Granular Response Configuration: Adjust max tokens per response and temperature (creativity) settings.
Use Case Scenarios
Intelligent sensor event descriptions
Context-aware notifications
Transformation of raw data into human-readable text
JSON response generation for further automation
Flexible Integration
HA Text AI is lightweight and extensible, supporting:
Multiple AI providers
Customizable response formats
Easy integration with existing automations
Community Invitation
I’m eager to hear your thoughts and ideas! Let’s collaborate and explore how AI can revolutionize home automation together. Your feedback and creative suggestions are invaluable!
Full Documentation
For more details, check out the GitHub repository for comprehensive documentation.
Looking forward to your insights and potential use cases!
Hi! Great job!
Can you give us some examples of use?
Yes, definitely, as soon as I have a bit of free time, I’ll prepare several Blueprints from my automations. For now, I’ll describe them in text, and maybe you can quickly create something yourselves.
I was tired of trying to configure various automation scenarios and account for everything, so the idea was born from my desire to control home climate for comfort. I send a request to AI with a list of humidity and temperature sensors, open/closed window and door statuses, and a history of people’s presence by rooms for a week (which is also automatically generated weekly by a query to the integration, with the response coming in JSON - you can specify the response format to LLM in text, of course there can be comments, but JSON is always correct and easily extractable). Essentially, the trigger is people’s presence or approaching time of presence. AI generates a response in JSON according to a template, indicating how and for how long to turn on the air conditioner, humidifiers, and if windows are open, it sends a push notification that they should be closed. Accordingly, in rooms where people are present, the air conditioner’s power is reduced, and in rooms where people are not yet but will be, it works more intensively.
The main point is that AI perfectly understands what is comfortable, taking into account indoor and outdoor humidity, which mode is better to enable, and so on. Requests, of course, cost money, but it comes out to no more than a couple of dollars per month, and it’s always comfortable.

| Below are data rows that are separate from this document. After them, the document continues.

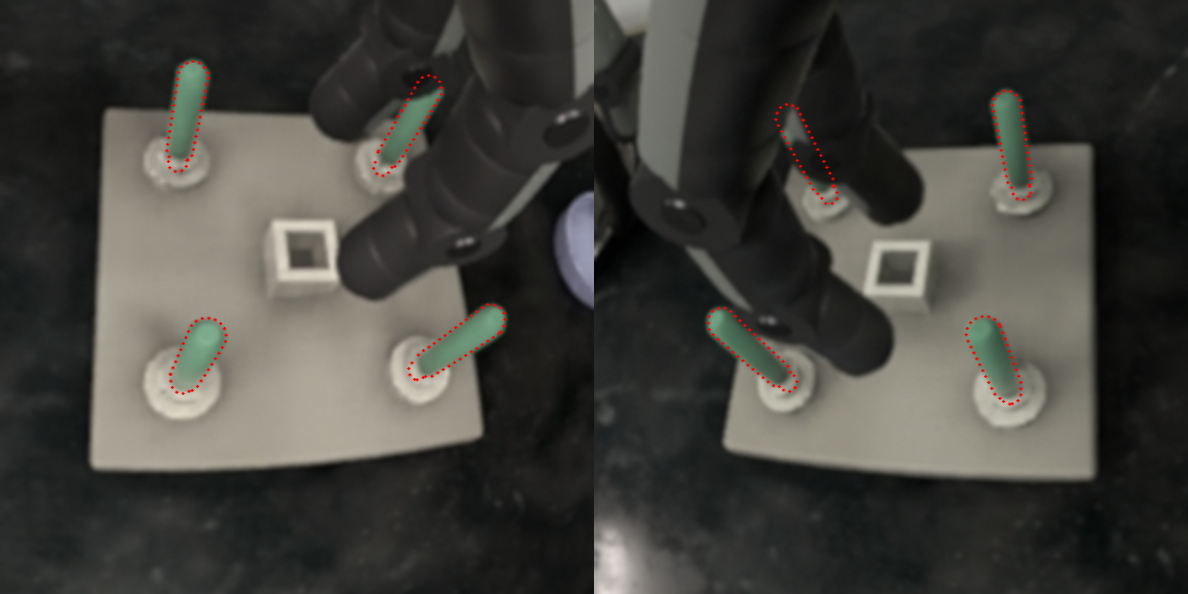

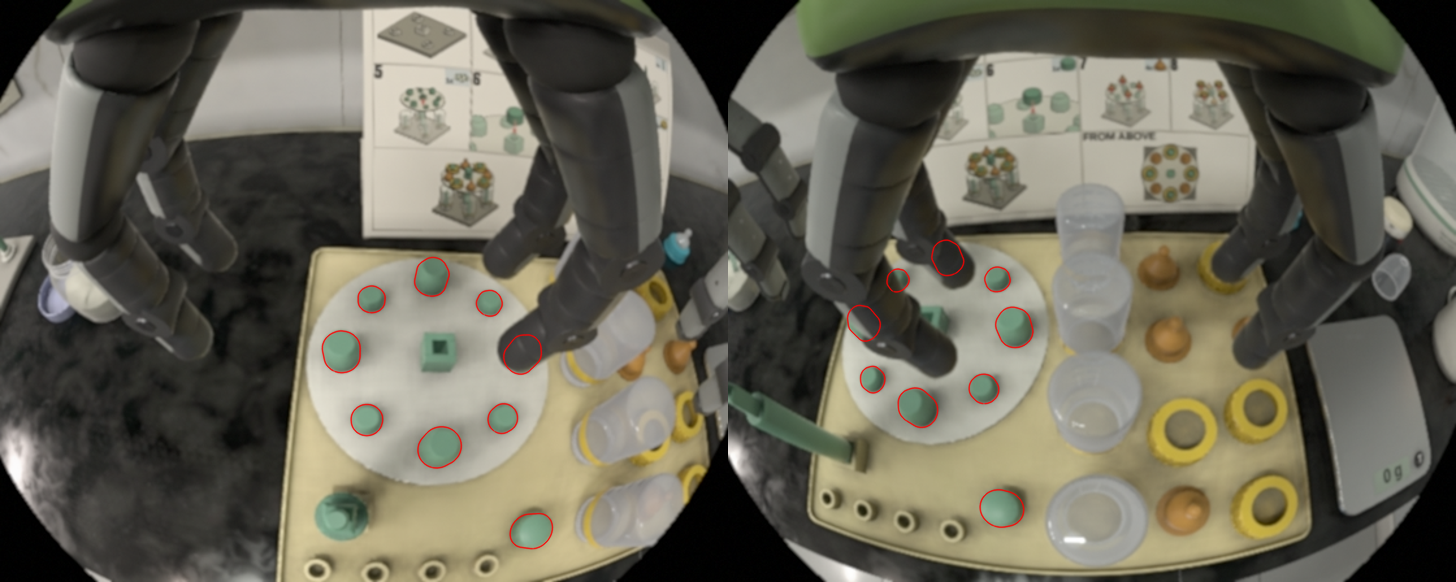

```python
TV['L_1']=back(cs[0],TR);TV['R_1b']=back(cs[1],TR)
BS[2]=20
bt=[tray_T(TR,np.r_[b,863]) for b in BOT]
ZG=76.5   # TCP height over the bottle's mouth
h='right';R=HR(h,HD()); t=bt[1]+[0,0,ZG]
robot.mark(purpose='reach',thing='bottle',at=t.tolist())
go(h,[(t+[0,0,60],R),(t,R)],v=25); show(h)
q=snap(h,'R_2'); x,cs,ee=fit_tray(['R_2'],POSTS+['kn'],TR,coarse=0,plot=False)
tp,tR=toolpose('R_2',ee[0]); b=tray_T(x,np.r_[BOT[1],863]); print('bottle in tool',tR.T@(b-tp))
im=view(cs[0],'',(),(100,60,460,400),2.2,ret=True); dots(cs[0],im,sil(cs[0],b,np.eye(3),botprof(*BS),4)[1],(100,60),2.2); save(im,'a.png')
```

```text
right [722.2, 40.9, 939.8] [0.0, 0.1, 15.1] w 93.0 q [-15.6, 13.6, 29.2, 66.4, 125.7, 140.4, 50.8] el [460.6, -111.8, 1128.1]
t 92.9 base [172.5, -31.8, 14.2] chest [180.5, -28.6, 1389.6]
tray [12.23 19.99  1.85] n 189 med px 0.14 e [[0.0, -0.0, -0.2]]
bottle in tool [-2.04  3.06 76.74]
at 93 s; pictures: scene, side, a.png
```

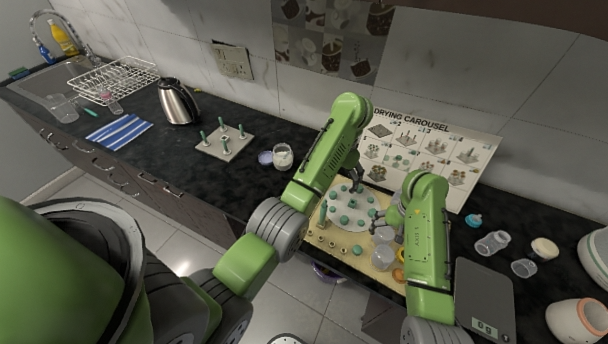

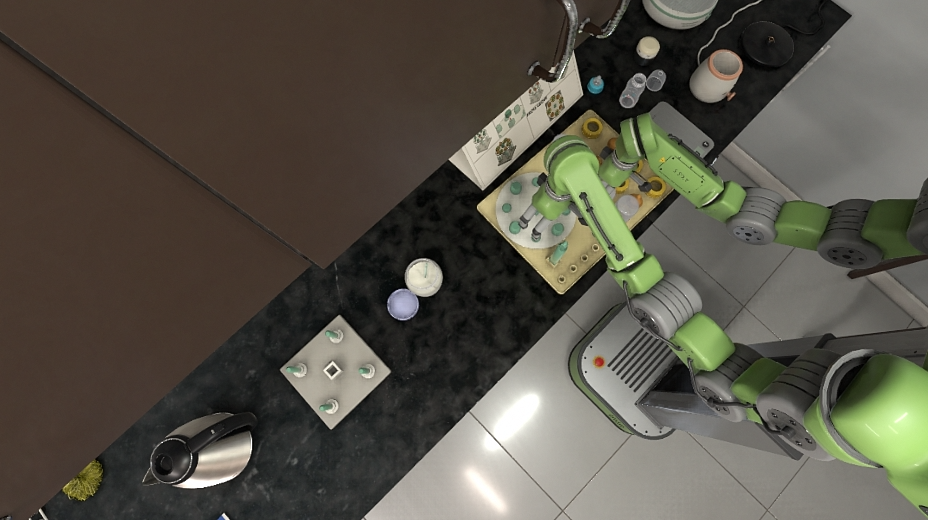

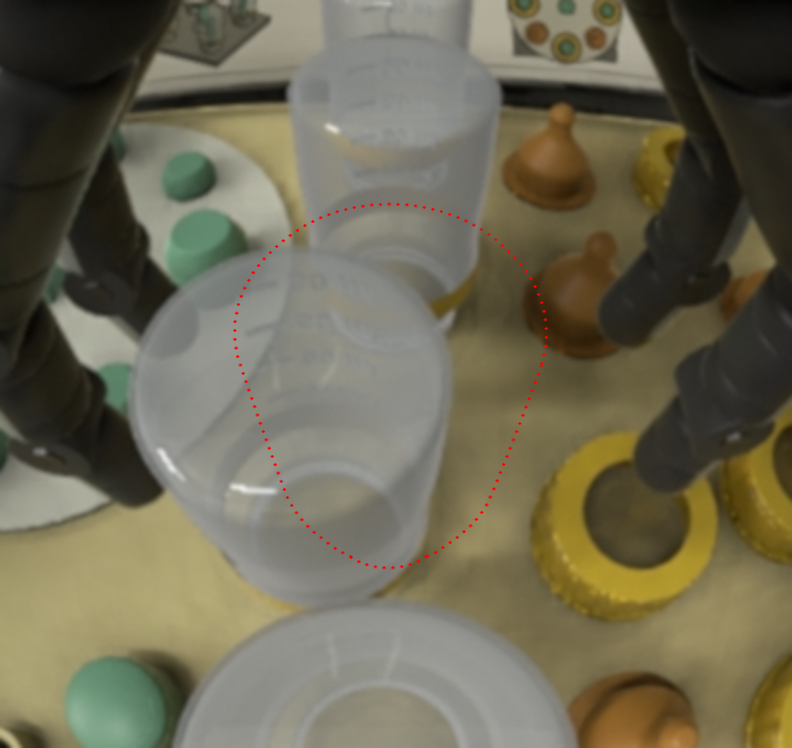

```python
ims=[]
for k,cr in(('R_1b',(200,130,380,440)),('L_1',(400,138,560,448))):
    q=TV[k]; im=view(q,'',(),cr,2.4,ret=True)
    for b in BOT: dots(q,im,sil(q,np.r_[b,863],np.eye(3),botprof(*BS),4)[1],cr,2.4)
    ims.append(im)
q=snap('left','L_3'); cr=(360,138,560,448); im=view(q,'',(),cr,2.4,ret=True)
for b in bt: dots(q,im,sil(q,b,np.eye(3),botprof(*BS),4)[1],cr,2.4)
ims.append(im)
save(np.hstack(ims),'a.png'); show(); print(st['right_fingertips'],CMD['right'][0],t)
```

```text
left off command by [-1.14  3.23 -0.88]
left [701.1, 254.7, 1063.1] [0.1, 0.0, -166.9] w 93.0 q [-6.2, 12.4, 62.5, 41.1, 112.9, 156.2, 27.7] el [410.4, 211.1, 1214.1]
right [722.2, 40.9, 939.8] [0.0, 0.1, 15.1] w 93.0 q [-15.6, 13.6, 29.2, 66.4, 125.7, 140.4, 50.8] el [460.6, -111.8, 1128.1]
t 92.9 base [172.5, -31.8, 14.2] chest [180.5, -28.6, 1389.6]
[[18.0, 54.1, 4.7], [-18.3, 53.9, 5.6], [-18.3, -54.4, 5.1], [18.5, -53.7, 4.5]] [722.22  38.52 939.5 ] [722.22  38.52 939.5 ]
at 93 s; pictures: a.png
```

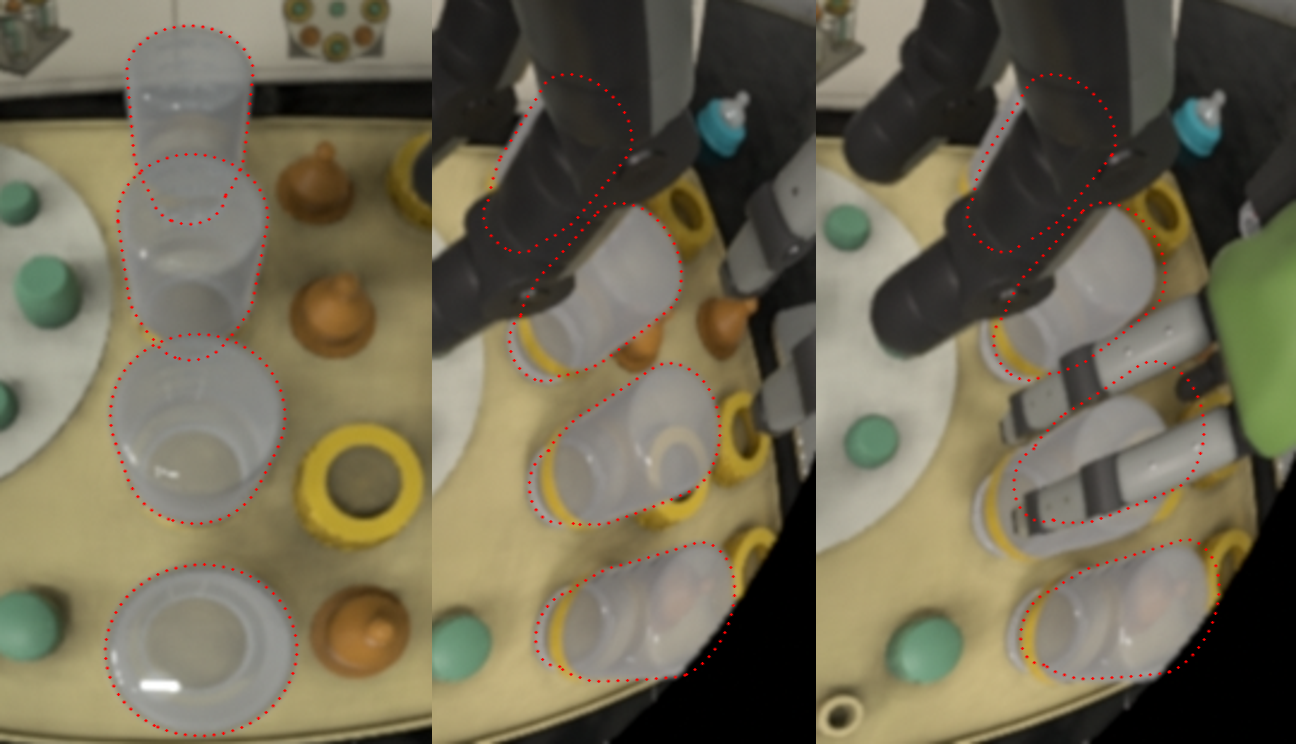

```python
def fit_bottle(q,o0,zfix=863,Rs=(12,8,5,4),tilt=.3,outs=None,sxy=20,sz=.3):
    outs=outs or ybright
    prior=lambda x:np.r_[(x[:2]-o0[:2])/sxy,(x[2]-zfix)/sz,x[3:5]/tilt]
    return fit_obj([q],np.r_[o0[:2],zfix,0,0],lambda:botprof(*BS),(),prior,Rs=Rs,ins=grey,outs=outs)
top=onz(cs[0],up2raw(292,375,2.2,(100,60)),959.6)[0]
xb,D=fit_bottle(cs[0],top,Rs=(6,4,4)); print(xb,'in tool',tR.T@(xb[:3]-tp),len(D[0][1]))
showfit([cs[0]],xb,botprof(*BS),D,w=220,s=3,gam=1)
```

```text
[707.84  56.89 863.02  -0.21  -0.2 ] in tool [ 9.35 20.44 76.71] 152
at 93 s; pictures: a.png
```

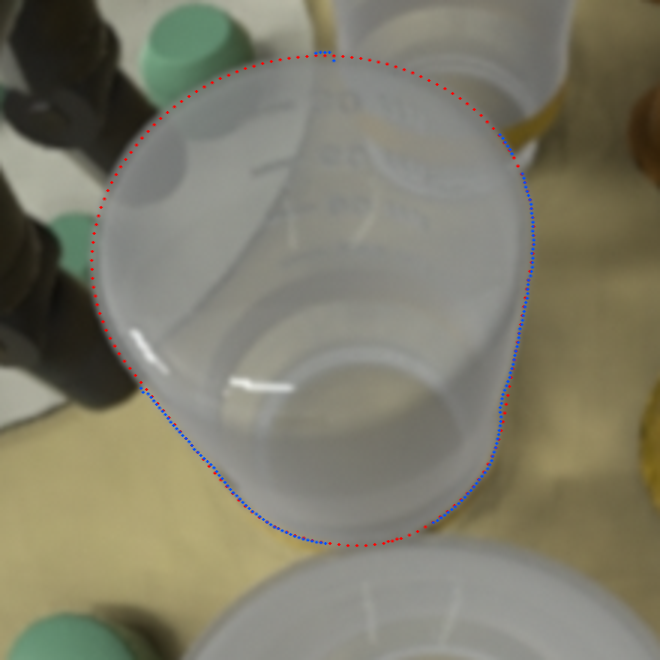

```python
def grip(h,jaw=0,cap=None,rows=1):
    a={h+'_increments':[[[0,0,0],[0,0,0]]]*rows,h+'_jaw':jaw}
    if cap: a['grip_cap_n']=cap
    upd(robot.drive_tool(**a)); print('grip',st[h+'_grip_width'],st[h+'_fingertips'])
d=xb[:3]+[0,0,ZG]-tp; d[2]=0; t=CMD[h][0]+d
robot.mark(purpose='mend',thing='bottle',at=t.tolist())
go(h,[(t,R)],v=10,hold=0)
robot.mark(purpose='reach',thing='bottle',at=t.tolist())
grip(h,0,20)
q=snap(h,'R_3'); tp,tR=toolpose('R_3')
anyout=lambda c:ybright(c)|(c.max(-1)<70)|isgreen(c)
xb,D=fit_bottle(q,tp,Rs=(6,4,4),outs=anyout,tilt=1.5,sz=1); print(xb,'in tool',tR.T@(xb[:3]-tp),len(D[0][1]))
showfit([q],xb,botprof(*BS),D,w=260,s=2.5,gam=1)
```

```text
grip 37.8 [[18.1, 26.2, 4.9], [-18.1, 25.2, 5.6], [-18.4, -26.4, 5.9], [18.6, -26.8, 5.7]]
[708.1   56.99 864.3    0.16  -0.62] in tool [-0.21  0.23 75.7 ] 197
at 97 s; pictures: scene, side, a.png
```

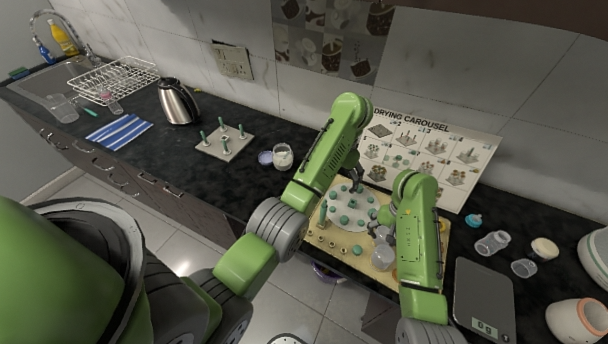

In the children’s room and bedroom, I have CO2 sensors, and if there’s an excess, a request goes to AI with the growth dynamics, and I receive a push notification that ventilation is needed for 30 minutes or more, indicating at the current dynamics when harmful concentration will occur in N minutes or hours.
Similar to the first automation, during cold times I control thermostats. There’s an additional benefit in that I send AI a weather forecast for the day and current outdoor sensor readings. Since my automation maintains message context, it allows for smooth management.
Using the integration - GitHub - valentinfrlch/ha-llmvision: Let Home Assistant see!, I form a typical schedule of people’s arrivals/departures, and if something deviates from it, I receive notifications. I use people descriptions and calendar from LLM Vision to find something atypical. Free models on OpenRouter are sufficient for many tasks. From my observations, Sonnet Haiku works excellently for more complex tasks.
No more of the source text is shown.